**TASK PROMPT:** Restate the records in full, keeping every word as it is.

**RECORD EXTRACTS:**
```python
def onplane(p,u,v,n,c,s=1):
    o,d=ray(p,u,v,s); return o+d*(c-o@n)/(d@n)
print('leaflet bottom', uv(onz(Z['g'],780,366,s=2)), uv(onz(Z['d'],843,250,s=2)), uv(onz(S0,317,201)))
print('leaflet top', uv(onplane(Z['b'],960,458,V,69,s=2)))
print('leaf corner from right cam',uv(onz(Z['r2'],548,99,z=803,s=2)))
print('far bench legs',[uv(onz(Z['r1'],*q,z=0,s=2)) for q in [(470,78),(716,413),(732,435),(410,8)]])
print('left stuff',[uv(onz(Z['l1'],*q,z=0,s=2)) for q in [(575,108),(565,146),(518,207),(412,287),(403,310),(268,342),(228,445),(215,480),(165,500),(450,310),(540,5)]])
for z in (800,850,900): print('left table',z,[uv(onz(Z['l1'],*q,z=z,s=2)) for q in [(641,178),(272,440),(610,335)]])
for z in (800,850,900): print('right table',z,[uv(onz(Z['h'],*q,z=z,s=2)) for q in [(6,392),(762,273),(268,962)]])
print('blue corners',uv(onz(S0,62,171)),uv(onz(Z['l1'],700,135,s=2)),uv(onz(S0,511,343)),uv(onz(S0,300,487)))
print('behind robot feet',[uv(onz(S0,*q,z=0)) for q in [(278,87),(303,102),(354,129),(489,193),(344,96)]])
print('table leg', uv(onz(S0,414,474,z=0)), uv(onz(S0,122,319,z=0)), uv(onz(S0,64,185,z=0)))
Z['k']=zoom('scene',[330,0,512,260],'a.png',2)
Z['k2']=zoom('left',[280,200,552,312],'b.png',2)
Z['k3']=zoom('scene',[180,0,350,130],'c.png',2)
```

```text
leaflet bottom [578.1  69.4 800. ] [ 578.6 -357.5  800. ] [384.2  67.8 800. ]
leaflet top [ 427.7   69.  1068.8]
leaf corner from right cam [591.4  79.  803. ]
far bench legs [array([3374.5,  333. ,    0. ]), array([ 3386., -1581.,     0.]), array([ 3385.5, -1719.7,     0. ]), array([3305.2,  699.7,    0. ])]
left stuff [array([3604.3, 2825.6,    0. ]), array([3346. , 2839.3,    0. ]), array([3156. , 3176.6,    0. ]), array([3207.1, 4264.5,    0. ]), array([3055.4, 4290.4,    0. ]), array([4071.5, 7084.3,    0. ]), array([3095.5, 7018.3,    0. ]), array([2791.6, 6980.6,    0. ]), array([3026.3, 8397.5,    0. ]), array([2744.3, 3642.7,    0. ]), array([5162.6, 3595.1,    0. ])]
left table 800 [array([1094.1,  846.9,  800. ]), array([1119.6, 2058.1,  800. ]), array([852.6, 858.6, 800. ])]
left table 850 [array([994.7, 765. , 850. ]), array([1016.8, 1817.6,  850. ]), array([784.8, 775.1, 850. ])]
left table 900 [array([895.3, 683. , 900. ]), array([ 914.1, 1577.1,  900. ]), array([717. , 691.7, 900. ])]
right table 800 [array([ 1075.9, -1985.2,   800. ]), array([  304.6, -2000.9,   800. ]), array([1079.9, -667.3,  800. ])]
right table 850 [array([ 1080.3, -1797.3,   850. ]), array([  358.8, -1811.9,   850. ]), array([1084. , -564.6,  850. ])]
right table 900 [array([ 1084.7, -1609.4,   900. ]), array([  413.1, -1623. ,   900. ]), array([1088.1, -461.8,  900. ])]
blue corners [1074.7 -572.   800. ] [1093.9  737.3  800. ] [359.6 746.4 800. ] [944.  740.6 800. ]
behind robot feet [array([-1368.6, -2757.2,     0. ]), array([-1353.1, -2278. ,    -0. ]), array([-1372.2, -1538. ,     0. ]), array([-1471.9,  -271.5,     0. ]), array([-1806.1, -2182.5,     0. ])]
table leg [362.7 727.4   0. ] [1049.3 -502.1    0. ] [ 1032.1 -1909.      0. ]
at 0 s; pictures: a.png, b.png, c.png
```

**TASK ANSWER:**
```python
def onplane(p,u,v,n,c,s=1):
    o,d=ray(p,u,v,s); return o+d*(c-o@n)/(d@n)
print('leaflet bottom', uv(onz(Z['g'],780,366,s=2)), uv(onz(Z['d'],843,250,s=2)), uv(onz(S0,317,201)))
print('leaflet top', uv(onplane(Z['b'],960,458,V,69,s=2)))
print('leaf corner from right cam',uv(onz(Z['r2'],548,99,z=803,s=2)))
print('far bench legs',[uv(onz(Z['r1'],*q,z=0,s=2)) for q in [(470,78),(716,413),(732,435),(410,8)]])
print('left stuff',[uv(onz(Z['l1'],*q,z=0,s=2)) for q in [(575,108),(565,146),(518,207),(412,287),(403,310),(268,342),(228,445),(215,480),(165,500),(450,310),(540,5)]])
for z in (800,850,900): print('left table',z,[uv(onz(Z['l1'],*q,z=z,s=2)) for q in [(641,178),(272,440),(610,335)]])
for z in (800,850,900): print('right table',z,[uv(onz(Z['h'],*q,z=z,s=2)) for q in [(6,392),(762,273),(268,962)]])
print('blue corners',uv(onz(S0,62,171)),uv(onz(Z['l1'],700,135,s=2)),uv(onz(S0,511,343)),uv(onz(S0,300,487)))
print('behind robot feet',[uv(onz(S0,*q,z=0)) for q in [(278,87),(303,102),(354,129),(489,193),(344,96)]])
print('table leg', uv(onz(S0,414,474,z=0)), uv(onz(S0,122,319,z=0)), uv(onz(S0,64,185,z=0)))
Z['k']=zoom('scene',[330,0,512,260],'a.png',2)
Z['k2']=zoom('left',[280,200,552,312],'b.png',2)
Z['k3']=zoom('scene',[180,0,350,130],'c.png',2)
```

```text
leaflet bottom [578.1  69.4 800. ] [ 578.6 -357.5  800. ] [384.2  67.8 800. ]
leaflet top [ 427.7   69.  1068.8]
leaf corner from right cam [591.4  79.  803. ]
far bench legs [array([3374.5,  333. ,    0. ]), array([ 3386., -1581.,     0.]), array([ 3385.5, -1719.7,     0. ]), array([3305.2,  699.7,    0. ])]
left stuff [array([3604.3, 2825.6,    0. ]), array([3346. , 2839.3,    0. ]), array([3156. , 3176.6,    0. ]), array([3207.1, 4264.5,    0. ]), array([3055.4, 4290.4,    0. ]), array([4071.5, 7084.3,    0. ]), array([3095.5, 7018.3,    0. ]), array([2791.6, 6980.6,    0. ]), array([3026.3, 8397.5,    0. ]), array([2744.3, 3642.7,    0. ]), array([5162.6, 3595.1,    0. ])]
left table 800 [array([1094.1,  846.9,  800. ]), array([1119.6, 2058.1,  800. ]), array([852.6, 858.6, 800. ])]
left table 850 [array([994.7, 765. , 850. ]), array([1016.8, 1817.6,  850. ]), array([784.8, 775.1, 850. ])]
left table 900 [array([895.3, 683. , 900. ]), array([ 914.1, 1577.1,  900. ]), array([717. , 691.7, 900. ])]
right table 800 [array([ 1075.9, -1985.2,   800. ]), array([  304.6, -2000.9,   800. ]), array([1079.9, -667.3,  800. ])]
right table 850 [array([ 1080.3, -1797.3,   850. ]), array([  358.8, -1811.9,   850. ]), array([1084. , -564.6,  850. ])]
right table 900 [array([ 1084.7, -1609.4,   900. ]), array([  413.1, -1623. ,   900. ]), array([1088.1, -461.8,  900. ])]
blue corners [1074.7 -572.   800. ] [1093.9  737.3  800. ] [359.6 746.4 800. ] [944.  740.6 800. ]
behind robot feet [array([-1368.6, -2757.2,     0. ]), array([-1353.1, -2278. ,    -0. ]), array([-1372.2, -1538. ,     0. ]), array([-1471.9,  -271.5,     0. ]), array([-1806.1, -2182.5,     0. ])]
table leg [362.7 727.4   0. ] [1049.3 -502.1    0. ] [ 1032.1 -1909.      0. ]
at 0 s; pictures: a.png, b.png, c.png
```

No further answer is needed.